The most accurate means of diagnosing syphilis is by visualizing the organism, and there are several ways to do this. The most frequently used method for the ulcers of primary and secondary syphilis is by dark field microscopy. This requires a microscope with a special condenser. Alternatively, ulcer smears can be air dried and then examined using a fluorescent-labeled monoclonal antibody (direct fluorescent antibody or DFA) to visualize any treponemes present. This method can also be used for tissues or fluids such as amniotic fluid. Polymerase chain reaction (PCR) can detect the DNA of treponemes that are present in numbers that are too few to be see by microscropy. PCR works well for ulcers, amniotic fluid, and whole blood.

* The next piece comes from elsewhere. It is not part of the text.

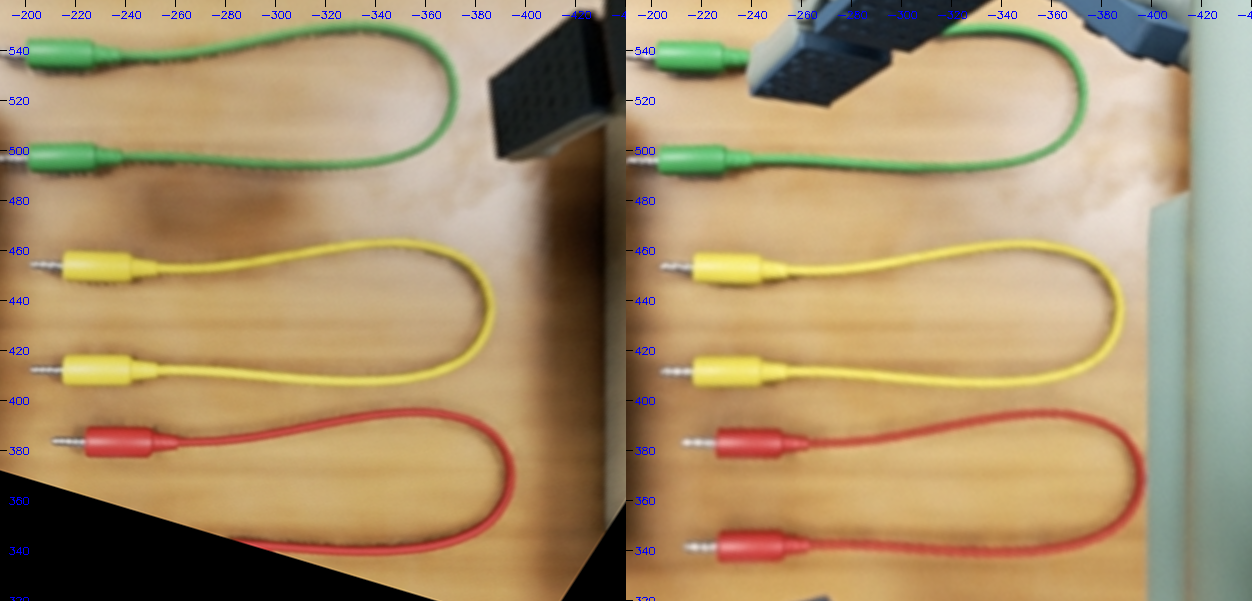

Serologic tests for syphilis have existed since the early 1900s. Today's tests are more sensitive and specific than the early tests. Syphilis in adults is diagnosed by demonstration of T. pallidum, either by dark-field or DFA, in the lesion, clinical symptoms, and/or reactive serology. If a patient is successfully treated, the titer of the nontreponemal test will fall, usually within the 6 months following treatment. If a person is reinfected, the titer will increase by a least two dilutions (e.g., from 1:4 to 1:16). Neurosyphilis is a little more problematic. A reactive VDRL test on the cerebrospinal fluid is indicative of syphilis. However, the test is not always reactive in persons who are asymptomatic. Congenital syphilis can be diagnosed based on reactive IgM tests, demonstration of the treponeme in the infants tissues or the amniotic fluid, and/or by clinical symptoms in a child born to a mother with reactive syphilis serology.

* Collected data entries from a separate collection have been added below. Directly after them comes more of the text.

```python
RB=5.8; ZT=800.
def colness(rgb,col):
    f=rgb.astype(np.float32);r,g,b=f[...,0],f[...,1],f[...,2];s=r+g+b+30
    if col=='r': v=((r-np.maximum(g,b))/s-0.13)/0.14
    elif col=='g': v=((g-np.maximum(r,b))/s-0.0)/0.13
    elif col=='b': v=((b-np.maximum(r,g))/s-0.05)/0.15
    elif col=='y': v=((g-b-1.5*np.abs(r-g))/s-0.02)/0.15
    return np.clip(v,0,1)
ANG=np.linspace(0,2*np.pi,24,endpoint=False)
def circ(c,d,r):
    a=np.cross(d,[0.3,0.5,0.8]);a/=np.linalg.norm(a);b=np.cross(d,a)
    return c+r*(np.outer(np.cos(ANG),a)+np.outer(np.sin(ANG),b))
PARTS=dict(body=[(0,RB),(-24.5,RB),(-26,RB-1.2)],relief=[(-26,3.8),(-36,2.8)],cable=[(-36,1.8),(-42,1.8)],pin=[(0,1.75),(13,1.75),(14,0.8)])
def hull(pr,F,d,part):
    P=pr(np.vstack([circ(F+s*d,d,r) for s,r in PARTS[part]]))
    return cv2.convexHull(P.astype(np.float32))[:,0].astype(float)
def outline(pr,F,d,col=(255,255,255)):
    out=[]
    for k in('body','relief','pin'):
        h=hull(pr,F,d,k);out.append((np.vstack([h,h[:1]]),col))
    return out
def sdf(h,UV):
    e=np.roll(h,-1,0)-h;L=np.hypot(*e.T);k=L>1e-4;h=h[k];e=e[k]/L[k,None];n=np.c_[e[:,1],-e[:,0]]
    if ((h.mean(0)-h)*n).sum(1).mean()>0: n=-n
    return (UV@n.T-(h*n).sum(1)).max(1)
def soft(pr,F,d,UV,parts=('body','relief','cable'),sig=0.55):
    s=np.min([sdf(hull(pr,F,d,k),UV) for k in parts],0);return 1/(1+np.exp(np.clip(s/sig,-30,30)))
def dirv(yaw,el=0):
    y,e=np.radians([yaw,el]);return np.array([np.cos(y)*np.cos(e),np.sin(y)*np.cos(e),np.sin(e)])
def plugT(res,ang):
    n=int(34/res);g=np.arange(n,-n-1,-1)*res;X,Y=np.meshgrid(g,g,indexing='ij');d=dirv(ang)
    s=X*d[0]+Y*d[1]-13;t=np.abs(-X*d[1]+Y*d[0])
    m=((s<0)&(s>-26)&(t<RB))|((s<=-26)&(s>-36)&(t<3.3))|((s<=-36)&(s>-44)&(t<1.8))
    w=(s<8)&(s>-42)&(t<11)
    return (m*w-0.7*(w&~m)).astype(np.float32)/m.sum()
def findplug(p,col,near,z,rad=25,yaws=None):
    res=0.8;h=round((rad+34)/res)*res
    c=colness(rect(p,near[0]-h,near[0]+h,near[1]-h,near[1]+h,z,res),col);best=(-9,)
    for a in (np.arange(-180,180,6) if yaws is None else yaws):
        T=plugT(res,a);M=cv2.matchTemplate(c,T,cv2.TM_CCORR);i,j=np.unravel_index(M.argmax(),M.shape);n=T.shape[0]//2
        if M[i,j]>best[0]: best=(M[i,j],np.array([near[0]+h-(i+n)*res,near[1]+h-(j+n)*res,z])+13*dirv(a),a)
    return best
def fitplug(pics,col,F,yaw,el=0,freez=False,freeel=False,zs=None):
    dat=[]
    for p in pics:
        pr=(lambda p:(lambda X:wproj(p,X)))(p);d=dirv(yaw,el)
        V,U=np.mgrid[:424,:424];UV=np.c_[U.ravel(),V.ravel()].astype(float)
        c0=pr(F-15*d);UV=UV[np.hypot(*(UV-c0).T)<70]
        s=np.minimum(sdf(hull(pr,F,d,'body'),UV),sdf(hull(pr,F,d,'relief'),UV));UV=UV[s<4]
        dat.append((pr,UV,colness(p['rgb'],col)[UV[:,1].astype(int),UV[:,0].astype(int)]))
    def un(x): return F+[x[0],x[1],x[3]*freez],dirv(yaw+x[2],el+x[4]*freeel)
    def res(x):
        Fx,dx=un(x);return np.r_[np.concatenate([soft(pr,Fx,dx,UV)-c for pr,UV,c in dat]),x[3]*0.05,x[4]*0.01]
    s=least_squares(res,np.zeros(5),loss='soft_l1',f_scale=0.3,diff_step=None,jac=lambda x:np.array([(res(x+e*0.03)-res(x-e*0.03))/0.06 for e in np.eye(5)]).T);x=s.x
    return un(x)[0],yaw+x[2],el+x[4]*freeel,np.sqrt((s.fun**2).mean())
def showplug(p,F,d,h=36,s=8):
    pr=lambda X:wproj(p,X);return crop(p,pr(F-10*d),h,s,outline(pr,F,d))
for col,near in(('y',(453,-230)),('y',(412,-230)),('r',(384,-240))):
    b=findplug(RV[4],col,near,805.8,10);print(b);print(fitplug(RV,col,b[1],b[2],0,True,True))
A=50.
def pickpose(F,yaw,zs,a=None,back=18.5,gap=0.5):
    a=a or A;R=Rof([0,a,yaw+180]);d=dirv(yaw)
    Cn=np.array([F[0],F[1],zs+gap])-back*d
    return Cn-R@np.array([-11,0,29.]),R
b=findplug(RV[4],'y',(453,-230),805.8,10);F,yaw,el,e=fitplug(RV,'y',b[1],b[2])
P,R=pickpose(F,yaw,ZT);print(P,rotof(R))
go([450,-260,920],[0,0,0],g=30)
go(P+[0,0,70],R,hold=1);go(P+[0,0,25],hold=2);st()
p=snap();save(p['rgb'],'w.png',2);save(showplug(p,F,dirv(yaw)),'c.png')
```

The other pathogenic treponemes that cause pinta, yaws, and endemic syphilis, can be diagnosed by clinical history and low titers in the nontreponemal tests for syphilis in adults. The diseases caused by the other pathogenic treponemes are transmitted by contact with skin lesions, and the diseases usually occur in childhood. Unlike syphilis, none of them are sexually transmitted diseases

Activities in the Syphilis Diagnostic Immunology Activity are focused on developing methods to increase the sensitivity and specificity of existing tests and to evaluate the newer tests for the diagnosis of incubating syphilis, congenital syphilis, and neurosyphilis. However, until newer tests are proven to be useful for the diagnosis of syphilis, efforts focus on ensuring that standardized tests and reagents are appropriately used so that patients are properly diagnosed and determining if novel applications of the standard tests may resolve some diagnostic problem in medically under-served patient populations. The Syphilis Diagnostic Immunology Activity in a WHO Collaborating Center for Research and Reference in Syphilis Serology and extends these functions worldwide and includes the additional responsibility to provide proficiency testing to international reference laboratories.

Chancroid.

Chancroid, caused by Haemophilus ducreyi, is one of the genital ulcerative STDs; others include syphilis and herpes simplex virus (HSV). Chancroid is prevalent in Africa and parts of Asia and has been shown to be a risk factor in the transmission of HIV. It is likely that chancroid is underreported in the United States because laboratory diagnosis of chancroid is difficult and most laboratories are incapable of culturing H. ducreyi. H. ducreyi may be identified in a gram-stained smear based on cell morphology, staining, and arrangement or by isolating and identifying the organism by its biochemical reaction patterns. Neither method of identification is very sensitive. Thus, improved methods for the identification of H. ducreyi in specimens has become a priority.

Antimicrobial resistance has emerged in H. ducreyi. The detection of high-level tetracycline resistance due to the acquisition of the TetM determinant by H. ducreyi as well as plasmids encoding resistance to beta-lactams, aminoglycosides, and other antimicrobial agents has renewed interest in the antimicrobial susceptibilities of this organism.